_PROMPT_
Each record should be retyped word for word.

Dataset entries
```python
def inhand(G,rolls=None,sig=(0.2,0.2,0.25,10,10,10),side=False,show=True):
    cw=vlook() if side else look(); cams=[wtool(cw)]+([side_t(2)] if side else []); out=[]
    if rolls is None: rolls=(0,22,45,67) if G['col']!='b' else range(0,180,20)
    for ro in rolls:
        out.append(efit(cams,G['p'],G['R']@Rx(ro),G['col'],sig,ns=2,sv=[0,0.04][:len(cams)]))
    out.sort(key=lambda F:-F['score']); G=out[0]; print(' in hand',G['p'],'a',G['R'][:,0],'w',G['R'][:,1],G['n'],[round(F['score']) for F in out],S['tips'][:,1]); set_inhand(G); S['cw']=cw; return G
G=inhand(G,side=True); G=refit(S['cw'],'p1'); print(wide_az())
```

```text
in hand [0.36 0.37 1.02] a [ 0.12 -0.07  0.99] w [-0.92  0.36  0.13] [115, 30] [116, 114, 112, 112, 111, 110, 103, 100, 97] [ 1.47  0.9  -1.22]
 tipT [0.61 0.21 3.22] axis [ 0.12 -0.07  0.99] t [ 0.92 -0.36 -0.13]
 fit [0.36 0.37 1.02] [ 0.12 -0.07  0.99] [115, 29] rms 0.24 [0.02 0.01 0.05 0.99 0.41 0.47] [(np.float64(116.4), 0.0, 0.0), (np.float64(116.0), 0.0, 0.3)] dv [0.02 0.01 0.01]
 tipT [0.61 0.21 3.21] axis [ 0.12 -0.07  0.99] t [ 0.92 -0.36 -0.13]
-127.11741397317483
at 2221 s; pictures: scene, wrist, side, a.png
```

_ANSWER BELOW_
```python
def inhand(G,rolls=None,sig=(0.2,0.2,0.25,10,10,10),side=False,show=True):
    cw=vlook() if side else look(); cams=[wtool(cw)]+([side_t(2)] if side else []); out=[]
    if rolls is None: rolls=(0,22,45,67) if G['col']!='b' else range(0,180,20)
    for ro in rolls:
        out.append(efit(cams,G['p'],G['R']@Rx(ro),G['col'],sig,ns=2,sv=[0,0.04][:len(cams)]))
    out.sort(key=lambda F:-F['score']); G=out[0]; print(' in hand',G['p'],'a',G['R'][:,0],'w',G['R'][:,1],G['n'],[round(F['score']) for F in out],S['tips'][:,1]); set_inhand(G); S['cw']=cw; return G
G=inhand(G,side=True); G=refit(S['cw'],'p1'); print(wide_az())
```

```text
in hand [0.36 0.37 1.02] a [ 0.12 -0.07  0.99] w [-0.92  0.36  0.13] [115, 30] [116, 114, 112, 112, 111, 110, 103, 100, 97] [ 1.47  0.9  -1.22]
 tipT [0.61 0.21 3.22] axis [ 0.12 -0.07  0.99] t [ 0.92 -0.36 -0.13]
 fit [0.36 0.37 1.02] [ 0.12 -0.07  0.99] [115, 29] rms 0.24 [0.02 0.01 0.05 0.99 0.41 0.47] [(np.float64(116.4), 0.0, 0.0), (np.float64(116.0), 0.0, 0.3)] dv [0.02 0.01 0.01]
 tipT [0.61 0.21 3.21] axis [ 0.12 -0.07  0.99] t [ 0.92 -0.36 -0.13]
-127.11741397317483
at 2221 s; pictures: scene, wrist, side, a.png
```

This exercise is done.